The ductile fracture zone is shown in Figure 4e, which made a prominent contribution to the impact toughness. The spherical inclusions were embedded in dimples, and these inclusions with appropriate diameters can reduce the stress concentration [11]. During the plastic deformation process, the randomly distributed ferrite plates or grains were deformed and rotated to form sheaves with a similar orientation. It is inferred that the ductile fracture occurred as follows: the large size dimples are related to inclusions and are influenced by the size of inclusions. Small dimples are generated by fine inclusions, but they are more likely to be formed by the tearing of deformed ferrite sheaves. During the crack nucleation and growth process, inclusions were first separated from the surrounding matrix to form large-size dimples. Subsequently, the ferrite sheaves in the matrix around the dimples experienced axial tension, the final fracture under the stress concentration occurred, and dense fine dimples were observed in the cross section of several ferrite plates [5]. Figure 4e shows that the disordered lath arrangement of AF acted as an obstacle to the propagation of cleavage cracks. Fine-size cleavage facets and a dimpled ductile fracture contributed to the high impact energy.

4. Conclusions

• The composition of inclusions in the core changed from silicomanganate and MnS (LF furnace station) to Ti-Mg-O (Ti-Mg treatment in the LF furnace) and finally to Ti-Ca-Mg-O in EH420-Mg. The corresponding average size of inclusions decreased from 0.83 μm to 0.47 μm, and the number density decreased from 1508 /mm² to 874 /mm². After the thermal welding simulation, the inclusions of size less than 0.4 μm disappeared.

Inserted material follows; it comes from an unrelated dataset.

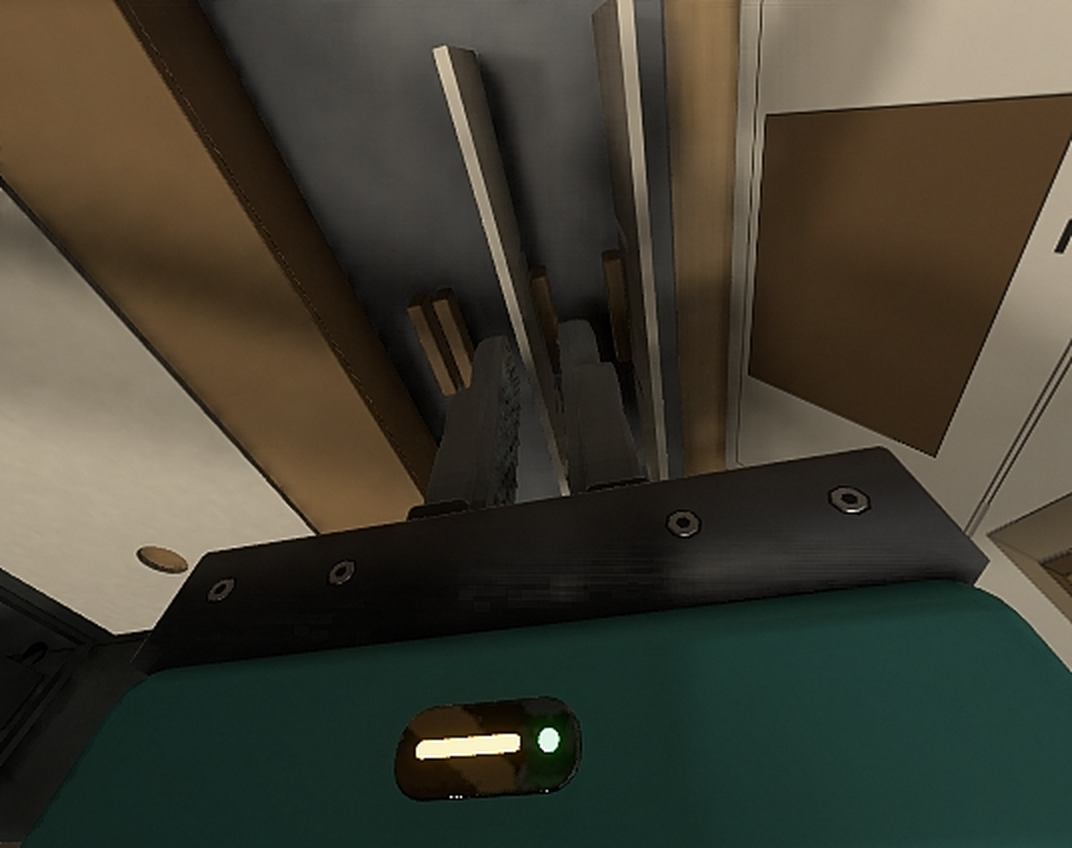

• For EH420-Mg steel, after a continuous cooling transformation by a dilatometer, the microstructure of the LF furnace station sample was composed of FSP and PF, which then changed to AF, PF, and B (vacuum treatment in an RH furnace), while in the welded sample, the microstructure was composed of AF, GBF, and PF. A Ti-Mg-containing oxide promoted the nucleation of AF.
• An interlocking AF microstructure acts as an obstacle to the propagation of cleavage cracks. Fine-size cleavage facets, small inclusions, and dense dimples contributed to the high impact toughness in Ti-Mg oxide metallurgy steel.